Lake could only stand there like an idiot staring at the gate. The gate Alyssa had gone through, walked through, seemed to mock her.
Darkness still hung in the air. She shivered.
What did it mean? Did it mean anything?
“Watch out for her,” she said softly.
“What?”
“Alyssa, watch her.” She licked her lips. “Nothing, sorry, just…nothing.”
He frowned and said, “Come on, you’re cold. Let’s get inside and eat.”
The truth was, she was no longer hungry. For months she’d had shields in place, even as she had wanted to reconnect with herself. Yet when she lowered her shields, rarely could she…could she…feel or sense to any degree she used to. But not this time. This time, the feelings had all but blindsided her.
What did they mean?
She had been of no help before, not when she needed to be, not when it really mattered, when it really counted.
And only once had she had this feeling before, back in Sedona when Cora had almost died.
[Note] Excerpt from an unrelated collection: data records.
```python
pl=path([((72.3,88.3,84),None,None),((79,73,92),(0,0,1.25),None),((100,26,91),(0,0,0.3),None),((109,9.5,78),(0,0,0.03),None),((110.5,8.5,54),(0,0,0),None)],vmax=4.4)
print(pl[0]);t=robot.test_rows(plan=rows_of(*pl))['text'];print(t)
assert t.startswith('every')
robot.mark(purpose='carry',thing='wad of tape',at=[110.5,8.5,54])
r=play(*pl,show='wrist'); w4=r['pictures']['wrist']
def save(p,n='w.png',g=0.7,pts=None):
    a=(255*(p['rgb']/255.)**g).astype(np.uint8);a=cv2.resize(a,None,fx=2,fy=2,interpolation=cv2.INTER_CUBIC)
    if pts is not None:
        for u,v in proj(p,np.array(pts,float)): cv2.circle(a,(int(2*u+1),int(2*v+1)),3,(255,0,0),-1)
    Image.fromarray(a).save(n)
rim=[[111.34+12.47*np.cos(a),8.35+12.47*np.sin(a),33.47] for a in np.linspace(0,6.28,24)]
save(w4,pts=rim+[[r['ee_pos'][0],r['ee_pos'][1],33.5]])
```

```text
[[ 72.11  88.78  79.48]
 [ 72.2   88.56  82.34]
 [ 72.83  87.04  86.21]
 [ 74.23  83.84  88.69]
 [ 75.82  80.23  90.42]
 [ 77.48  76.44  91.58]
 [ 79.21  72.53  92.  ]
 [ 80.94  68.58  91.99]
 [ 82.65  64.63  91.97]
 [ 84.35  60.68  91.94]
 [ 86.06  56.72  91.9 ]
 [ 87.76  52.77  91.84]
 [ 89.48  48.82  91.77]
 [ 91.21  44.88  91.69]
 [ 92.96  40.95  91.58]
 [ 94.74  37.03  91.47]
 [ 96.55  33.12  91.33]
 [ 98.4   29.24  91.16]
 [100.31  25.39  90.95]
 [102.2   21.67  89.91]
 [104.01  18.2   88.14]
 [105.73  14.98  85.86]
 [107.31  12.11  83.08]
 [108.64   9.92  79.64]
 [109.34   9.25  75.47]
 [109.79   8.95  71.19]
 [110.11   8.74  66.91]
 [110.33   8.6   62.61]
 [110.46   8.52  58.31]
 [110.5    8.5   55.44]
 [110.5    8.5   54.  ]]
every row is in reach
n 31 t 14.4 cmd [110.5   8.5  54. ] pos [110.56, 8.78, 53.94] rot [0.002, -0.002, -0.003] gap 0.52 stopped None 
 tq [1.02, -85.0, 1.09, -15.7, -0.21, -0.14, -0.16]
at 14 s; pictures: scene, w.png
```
This darkness, an overcast sky, shrouded her senses. Was this real? Was she projecting feelings from the nightmare before?
“Hey?” His hand on her shoulder pulled her back. “Lake? You okay?”
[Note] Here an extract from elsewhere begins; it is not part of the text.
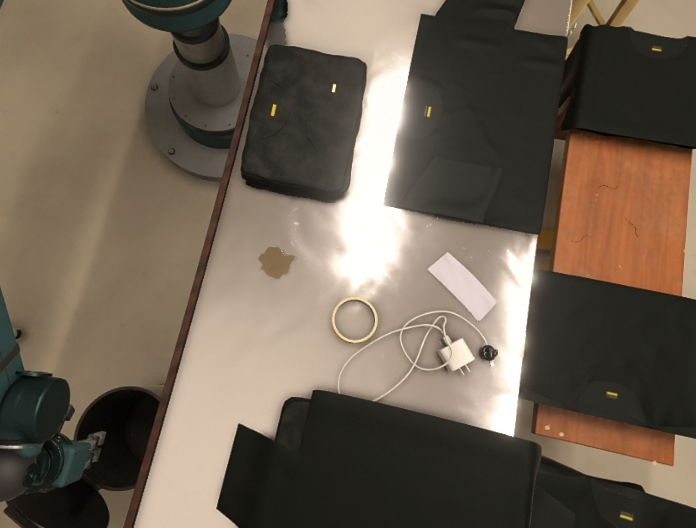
She looked at him, then back at the gate. The feeling deep in her gut was the same—she had to do something. Maybe this was fate giving her a second chance to help, to stop the darkness she’d missed before.
She tried to smile and walked up the stairs.
Now she just had to figure out how to stop the darkness.
3
Alyssa walked quickly down the sidewalk. Good, her dad might actually get some tonight, and if not tonight, then in the near future. Most kids freaked at the idea of parents and sex, which she thought was stupid. How the hell did the kids think they got there in the first place? Granted, she didn’t dwell on it, but she’d had sex. She knew her dad. If he scored, he would be thinking about Lake, and then he’d be thinking about something other than her. Something other than what she was wearing, where she was going, if she was eating enough, worrying if she’d suddenly go off the damn deep end.
Deep end.
She shoved her hands into the pockets of her dark red pea coat. Her boots felt tight and her knee was stiff and hurting. Probably about to get colder in the next couple of days.
Something was coming.
Something bad.
The deep end.
What the hell was the deep end anyway? She’d been so close to it before, it was almost familiar ground. Like climbing the same high peak and looking just a bit further over the edge. Then a little bit further, confident she wouldn’t fall.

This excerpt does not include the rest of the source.